Regulation of carcinogenesis through multiple zinc fingers in ZBTB20

Abstract

Zinc finger (ZF) proteins regulate transcription by interacting with cis-acting elements for gene expression in response to stimuli within physiological systems. Bioinformatic studies have proposed that zinc finger and BTB (Broad complex, Tramtrack, Bric-à-brac) domain-containing protein 20 (ZBTB20) acts as a key regulator of crucial genes associated with carcinogenesis. However, biochemical experiments using purified proteins remain unreported. In this study, we investigated the regulatory functions of the ZF domains in ZBTB20, which has five CX₂CX₁₂HX₃H-type classical ZF domains, in the inhibition and expression of downstream transcription factors, including alpha-fetoprotein (AFP) and forkhead box transcription factor O1 (FOXO1). The four ZF domains of ZBTB20, ZBTB20(ZF1-4), inhibit the expression of AFP with specificity (K _d = 0.6 ± 0.04 nM) by interacting with the afp promoter (5'-ACCTA). Furthermore, ZBTB20(ZF1-4) or ZBTB20(ZF1-5) inhibited the expression of FOXO1, thereby suppressing cell cycle arrest and inducing tumorigenesis by binding to the promoter of foxO1 (5'-ACCGCCGCCTC) with affinities of 1.7 ± 0.07 and 2.1 ± 0.05 nM, respectively. The results provide the first evidence that ZBTB20 regulates gene expression through ZF domains positioned at the C-terminus through interactions with cis-acting elements to achieve specificity and selectivity. The balance of ZBTB20 expression can be a crucial issue for the regulation of two downstream transcription factors to maintain homeostasis.

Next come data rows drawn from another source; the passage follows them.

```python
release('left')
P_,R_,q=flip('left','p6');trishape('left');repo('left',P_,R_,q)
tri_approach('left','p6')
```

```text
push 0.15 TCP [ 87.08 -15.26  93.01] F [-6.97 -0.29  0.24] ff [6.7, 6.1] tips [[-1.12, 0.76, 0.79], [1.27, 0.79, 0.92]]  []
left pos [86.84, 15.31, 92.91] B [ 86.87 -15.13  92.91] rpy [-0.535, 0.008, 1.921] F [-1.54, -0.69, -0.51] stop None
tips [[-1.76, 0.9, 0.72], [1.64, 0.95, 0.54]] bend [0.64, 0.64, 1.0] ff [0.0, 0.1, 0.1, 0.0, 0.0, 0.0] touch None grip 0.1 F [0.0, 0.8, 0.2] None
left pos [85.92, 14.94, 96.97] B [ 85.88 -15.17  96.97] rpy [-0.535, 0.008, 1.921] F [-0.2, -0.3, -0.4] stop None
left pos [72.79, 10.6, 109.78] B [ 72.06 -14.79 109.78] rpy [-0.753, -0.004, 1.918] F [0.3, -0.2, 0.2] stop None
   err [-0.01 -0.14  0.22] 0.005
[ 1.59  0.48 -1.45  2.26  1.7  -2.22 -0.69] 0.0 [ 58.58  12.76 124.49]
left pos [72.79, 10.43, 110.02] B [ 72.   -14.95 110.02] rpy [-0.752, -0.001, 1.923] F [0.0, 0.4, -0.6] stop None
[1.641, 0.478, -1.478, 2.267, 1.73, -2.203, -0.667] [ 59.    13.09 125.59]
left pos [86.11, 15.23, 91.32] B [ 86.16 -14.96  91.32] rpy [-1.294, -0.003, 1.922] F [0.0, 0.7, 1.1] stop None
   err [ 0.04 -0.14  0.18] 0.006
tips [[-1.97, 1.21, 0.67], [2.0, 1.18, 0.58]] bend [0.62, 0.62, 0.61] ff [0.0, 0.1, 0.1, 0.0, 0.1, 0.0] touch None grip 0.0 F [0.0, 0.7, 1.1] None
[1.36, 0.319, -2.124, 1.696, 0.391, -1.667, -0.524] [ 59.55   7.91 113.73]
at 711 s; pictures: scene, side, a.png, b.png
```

Fig. 1. ZBTB20 from Homo sapiens. (a) Domain organization of ZBTB20. The N-terminal BTB/POZ domain is followed by five classical ZF domains (ZF1–ZF5). The linker region between ZF4 and ZF5 comprises 25 amino acids, which is longer than the typical linkers in classical ZF proteins. (b) Sequence alignment of five classical ZF domains in ZBTB20. Each color denotes an identity (blue), similarity (green), and mismatch (gray) sequence. Yellow highlights indicate cysteine (Cys) and histidine (His) residues involved in zinc ion coordination, characteristic of the CX₂CX₁₂HX₃H-type zinc finger motif.

Fig. 2. ZBTB20-mediated suppression of the alpha-fetoprotein (AFP). (a) Promoter region of Homo sapiens afp gene. The yellow highlighted sequence represents the core ZBTB20 binding site, located before the transcription start site (TSS). (b) and (c) Binding affinities of the wild-type (WT) afp promoter and its mutants with (b) ZBTB20(ZF1-4) and (c) ZBTB20(ZF1-5), measured via fluorescence anisotropy. Error bars represent standard deviations from a minimum of at least three independent experiments.

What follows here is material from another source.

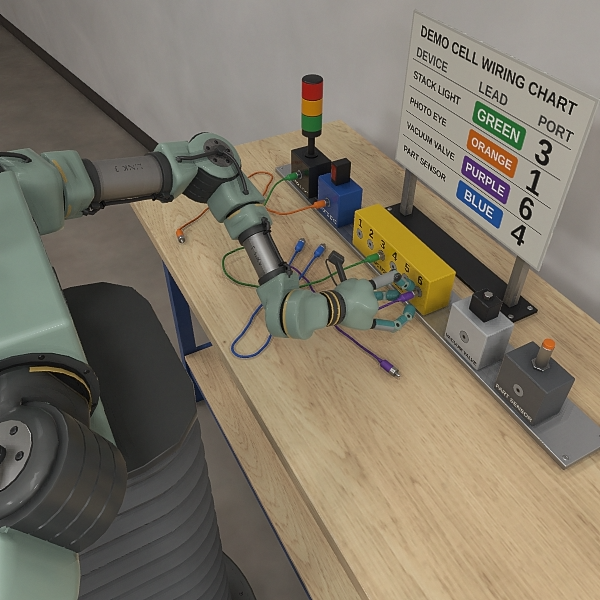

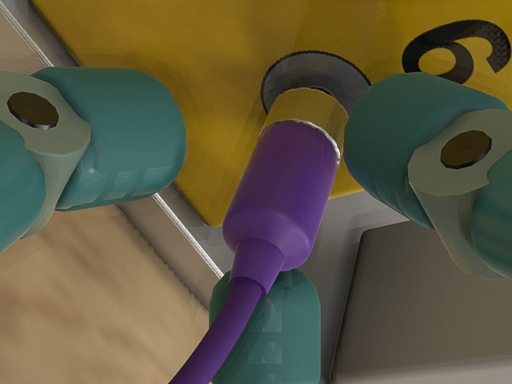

Fig. 3. ZBTB20-mediated suppression of the forkhead box transcription factor O1 (FOXO1). (a) Putative binding site for ZBTB20 located upstream of foxO1. To identify specific binding sites for the ZBTB20 ZF domains, the foxO1 promoter was divided into F1–F4 segments. The foxO1-F1 region was further divided into S1–S3 segments for a more detailed analysis, as shown below the promoter map. (b) and (c) Binding affinities of the foxO1 promoter sections (F1–F4) with (b) ZBTB20(ZF1-4) and (c) ZBTB20(ZF1-5), measured via fluorescence anisotropy. (d) and (e) Binding affinities of the subdivided foxO1-F1 regions (S1–S3) with (d) ZBTB20(ZF1-4) and (e) ZBTB20(ZF1-5), respectively. The analysis identifies specific binding preferences within the foxO1-F1 region. Error bars indicate standard deviations from a minimum of three independent experiments.

Fig. 4. Transcriptional regulatory interactions of ZBTB20 with cis-acting elements. (a) and (b) Binding curve of cis-acting elements (afp, foxO1-S2, and irs) with (a) ZBTB20(ZF1-4) and (b) ZBTB20(ZF1-5), respectively. Error bars indicate standard deviations from at least three independent experiments.

Fig. 5. Schematic of ZBTB20 zinc finger (ZF) binding to cis-acting elements in cancer regulation. (a) and (b) ZBTB20 ZF domains bound to (a) afp promoter contributing to tumor suppression, and (b) foxO1 promoter facilitating tumorigenesis.